A group of 62 men has been arrested at a popular gay cruising area in downtown Cairo in a roundup by the police.

Police have arrested 62 men in Egypt from a well-known gay cruising area, according to an email sent to the Al-Fatiha Foundation, a US-based organisation for gay and questioning Muslims, by Maher Sabry.

In an email sent on 16 September, Sabry, a well known and celebrated Egyptian human rights activist, reported that the men who were arrested on 28 August and were "all charged individually with the habitual practice of debauchery (an euphemism for homosexuality) and given individual case-numbers - as opposed to the group charges levelled at the 'Cairo 52,' which treated them as a single case."

According to the arrestees, the police had two paddy wagons parked at both ends of the Qasr el-Nil bridge, which spans the Nile downtown.
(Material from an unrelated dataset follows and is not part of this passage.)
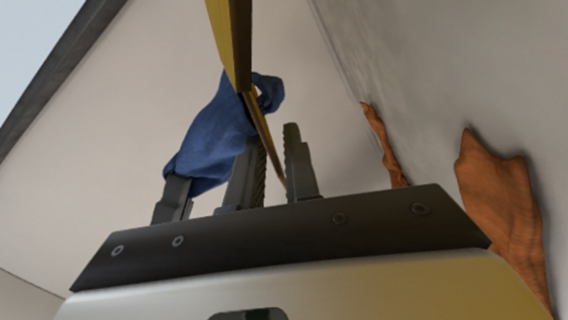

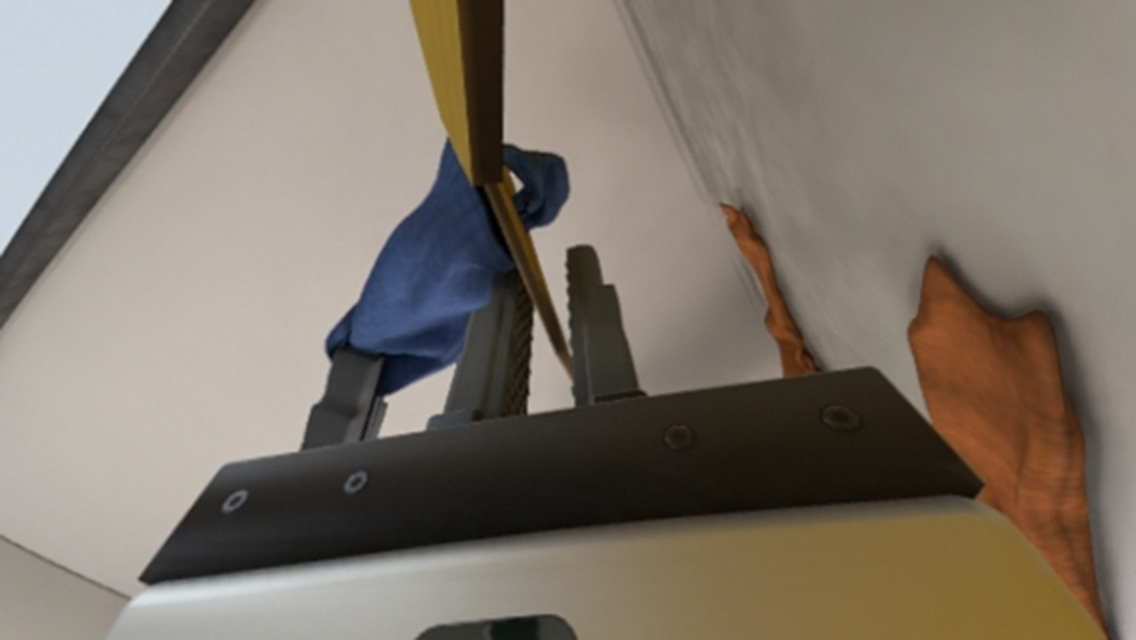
The police started at the shore and worked towards the middle of the bridge questioning, checking identification and picking up those whom they found suspicious.
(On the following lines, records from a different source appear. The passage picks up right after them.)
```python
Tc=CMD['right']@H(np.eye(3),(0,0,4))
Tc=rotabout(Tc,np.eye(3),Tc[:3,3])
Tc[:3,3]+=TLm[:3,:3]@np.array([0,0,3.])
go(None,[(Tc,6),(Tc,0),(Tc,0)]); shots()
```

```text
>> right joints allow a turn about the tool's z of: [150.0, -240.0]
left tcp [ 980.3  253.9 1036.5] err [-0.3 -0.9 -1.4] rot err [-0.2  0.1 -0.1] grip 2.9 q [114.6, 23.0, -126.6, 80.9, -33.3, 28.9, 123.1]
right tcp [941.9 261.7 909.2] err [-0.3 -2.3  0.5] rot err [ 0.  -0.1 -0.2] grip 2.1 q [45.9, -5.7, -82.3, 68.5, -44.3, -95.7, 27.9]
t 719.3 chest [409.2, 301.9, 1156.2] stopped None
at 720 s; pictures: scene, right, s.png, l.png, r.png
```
By the time they converged in the center of the bridge, they gradually herded the 62 men towards their respective waiting paddy wagons on each shore.

The arrestees also said that when they reached the wagons, the policemen shouted to the onlookers in Arabic, "Look at these khawalat! (a term for 'gay' and 'faggot'). The country's become full of khawalat!"

Sabry said that the men were then taken to Qasr el-Nile police station and were detained in jail for three days. All the 62 men were "forced to sign confessions and then they were sent off to the prosecutor's office, which released them on the guarantee of their addresses."

The arrests were shrouded in secrecy and had no press coverage that Sabry knows of, in contrast to the international press coverage given to the so-called 'Cairo 52' case two years ago.

The hearings are scheduled in November or December.

Scott Long, a senior Middle East expert and gay issues researcher at the Human Rights Watch, said that the case is just the tip of the iceberg as the latest crackdown adds up to 14 cases where people have faced sentences and another 150 cases in which a verdict is still awaited, according to PlanetOut.com report.

He added that the latest arrests were not a new phenomenon but part of an established police witch hunt of marginalised LGBT people.

"There have been instances when police would just stroll and pick up gays, as many as 150 people in one go. Because of the international condemnation that followed the 'Queenboat 52' arrests two years back, it's now in the government interest to hush-up such arrests," Long said.